Павел Алексеевич сидел после обеда на своем диванчике, Ваня и Анюта лазили по нем, а Марья Кондратьевна, то есть Маша, стояла с веселою улыбкою перед ним и уговаривала детей, загрязнившихся в песке, надеть другие платьица; Ваня шагал на плечо дяди Пау и не хотел расстаться с алой рубашонкой, а Анюта тянулась вслед за ним и также повторяла: «Не, няня, ни-ни!» В это время коляска прокатила мимо окон; Игривый узнал ее тотчас, встал и встретил Карпушу.
– Павел Алексеевич! Беда! Спаси! – проговорил он и начал его крепко обнимать.
– Какого же ты чаешь от меня спасенья?
– Да я услышал вот – меня не было дома, – я вот вчера только узнал и не могу еще опомниться… Ты был там?
– Был.
– Что ж, правда?
– Я не знаю, что ты называешь правдой: покойник стоит здесь в церкви – завтра похороны.
– Ах, боже мой, боже мой… Но ведь говорят, будто…
– Это говорят; но, видно, слух при розыске не подтвердился: суд не изъявил подозрений и разрешил уже погребение.
– Как ты думаешь, что же мне, сироте, теперь делать?
– Идти дальше тем же путем: пример в глазах.
– Ах, Павел!
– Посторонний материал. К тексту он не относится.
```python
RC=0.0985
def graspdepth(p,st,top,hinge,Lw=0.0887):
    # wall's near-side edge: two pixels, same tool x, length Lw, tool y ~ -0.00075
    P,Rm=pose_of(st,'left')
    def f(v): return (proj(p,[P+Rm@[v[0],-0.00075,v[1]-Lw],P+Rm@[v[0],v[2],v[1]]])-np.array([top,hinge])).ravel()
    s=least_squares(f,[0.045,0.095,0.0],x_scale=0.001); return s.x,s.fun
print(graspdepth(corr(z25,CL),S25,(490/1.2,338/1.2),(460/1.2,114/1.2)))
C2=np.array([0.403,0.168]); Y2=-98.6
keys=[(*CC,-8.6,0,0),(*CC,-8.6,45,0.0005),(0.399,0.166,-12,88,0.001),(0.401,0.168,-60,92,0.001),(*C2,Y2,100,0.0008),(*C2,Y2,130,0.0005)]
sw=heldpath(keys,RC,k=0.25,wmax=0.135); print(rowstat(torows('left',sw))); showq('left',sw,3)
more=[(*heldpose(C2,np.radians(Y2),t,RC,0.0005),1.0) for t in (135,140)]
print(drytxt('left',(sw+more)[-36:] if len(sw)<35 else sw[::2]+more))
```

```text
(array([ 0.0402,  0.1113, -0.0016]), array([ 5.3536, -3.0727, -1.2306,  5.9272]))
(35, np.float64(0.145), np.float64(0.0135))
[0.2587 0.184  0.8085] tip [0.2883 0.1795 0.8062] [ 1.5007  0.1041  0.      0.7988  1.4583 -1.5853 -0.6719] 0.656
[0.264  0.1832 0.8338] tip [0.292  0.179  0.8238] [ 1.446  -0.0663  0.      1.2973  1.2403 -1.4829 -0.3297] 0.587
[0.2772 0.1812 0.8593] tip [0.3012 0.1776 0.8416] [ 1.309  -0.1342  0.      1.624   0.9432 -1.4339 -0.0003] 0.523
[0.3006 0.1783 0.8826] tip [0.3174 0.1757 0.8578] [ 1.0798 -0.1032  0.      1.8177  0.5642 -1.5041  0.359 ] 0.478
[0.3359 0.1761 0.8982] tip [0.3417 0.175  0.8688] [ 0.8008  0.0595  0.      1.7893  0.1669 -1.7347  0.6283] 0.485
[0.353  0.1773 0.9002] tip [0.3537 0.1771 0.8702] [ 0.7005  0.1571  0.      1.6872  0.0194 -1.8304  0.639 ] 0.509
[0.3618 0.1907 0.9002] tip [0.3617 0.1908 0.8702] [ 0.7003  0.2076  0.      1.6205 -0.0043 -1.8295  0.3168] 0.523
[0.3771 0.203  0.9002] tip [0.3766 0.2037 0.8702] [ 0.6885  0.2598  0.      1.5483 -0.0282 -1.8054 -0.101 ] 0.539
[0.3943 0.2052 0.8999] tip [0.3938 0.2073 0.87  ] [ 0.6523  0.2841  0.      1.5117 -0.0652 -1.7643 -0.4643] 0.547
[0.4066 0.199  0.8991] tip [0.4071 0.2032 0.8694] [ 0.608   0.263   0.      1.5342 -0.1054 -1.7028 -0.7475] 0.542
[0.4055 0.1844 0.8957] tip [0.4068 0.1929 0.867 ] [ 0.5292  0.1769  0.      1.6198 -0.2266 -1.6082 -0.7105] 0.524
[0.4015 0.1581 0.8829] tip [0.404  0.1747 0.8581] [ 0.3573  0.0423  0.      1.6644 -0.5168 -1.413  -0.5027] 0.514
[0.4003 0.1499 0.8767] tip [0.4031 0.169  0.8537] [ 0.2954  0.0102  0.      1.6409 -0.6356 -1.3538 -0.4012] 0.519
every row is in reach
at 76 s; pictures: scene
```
И ты можешь теперь так шутить…
– Я не шучу, Карпуша, я говорю только горькую истину.
– Да что же мне делать теперь? Не опасно ли мне будет воротиться домой и жить там?
– Этого я не знаю. Это ты сам должен знать лучше.
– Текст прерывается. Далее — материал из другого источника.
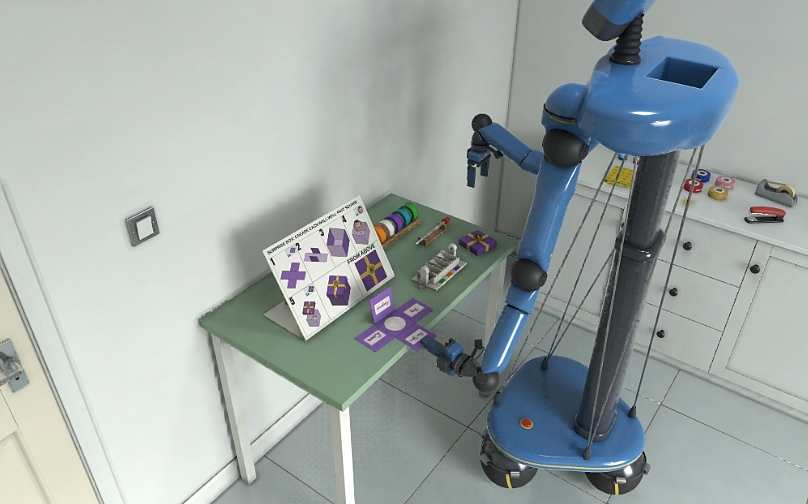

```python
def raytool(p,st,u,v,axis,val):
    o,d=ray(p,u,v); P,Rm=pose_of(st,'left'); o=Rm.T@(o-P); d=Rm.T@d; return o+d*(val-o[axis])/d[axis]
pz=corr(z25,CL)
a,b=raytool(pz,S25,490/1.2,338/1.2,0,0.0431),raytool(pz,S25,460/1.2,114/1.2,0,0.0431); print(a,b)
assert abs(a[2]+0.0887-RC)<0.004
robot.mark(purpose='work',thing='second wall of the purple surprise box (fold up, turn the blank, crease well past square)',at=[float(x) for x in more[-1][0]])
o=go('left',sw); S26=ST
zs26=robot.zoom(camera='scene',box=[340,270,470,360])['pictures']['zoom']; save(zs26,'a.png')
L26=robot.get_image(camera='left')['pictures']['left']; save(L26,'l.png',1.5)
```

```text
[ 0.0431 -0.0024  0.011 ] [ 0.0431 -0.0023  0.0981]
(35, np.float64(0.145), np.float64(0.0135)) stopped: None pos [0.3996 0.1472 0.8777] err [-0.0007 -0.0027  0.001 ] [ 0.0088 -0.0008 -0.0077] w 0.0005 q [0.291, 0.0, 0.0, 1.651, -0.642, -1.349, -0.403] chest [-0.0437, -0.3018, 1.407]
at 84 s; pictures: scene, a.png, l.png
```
– Послушай, Павел, я решился: ради бога, развяжи меня с Подстойным совсем – и много ли там его осталось? Возьми все, оцени сам, дай мне угол у себя – я туда не поеду…
– Если хочешь продать мне остатки твоей вотчины – изволь, я покупаю и могу дать тебе цену выгоднее других, потому что мне покупка эта сподручнее другого. Но угла я тебе у себя в доме не дам; на этом не взыщи.
– И тебе не грешно, Павел? За что же ты так со мною обходишься?…
– Ты не так спрашиваешь: за что, это походит на то, будто я хочу тебя наказать за прошлое или мстить тебе; а этого за мной нет. Но спроси почему или для чего я тебе отказываю в пристанище, и я тебе скажу, не обинуясь, что нам с тобою жить под одной крышей нельзя. Рассуди сам: мы смотрим врознь; общего в роде жизни нашей нет ничего; мы друг для друга не годимся.
– Да куда же мне деваться? – спросил жалким голосом Карпуша, который, лишившись вожака своего и наставника, был без него как без головы.
– Немножко поздно задаешь ты себе этот вопрос – я думаю, денег тебе станет на год веселой жизни; тогда опять спросишь кого-нибудь: куда деваться; может быть, посоветуют лучше меня.
Отчаянный Карпуша сделался смирен и кроток, как ягненок; он упросил Игривого позволить ему погостить у него только до уплаты денег, обещаясь выехать в тот же день, когда дело будет кончено, – послал домой за платьем и кой-какими вещами и через неделю отправился, сам не зная куда.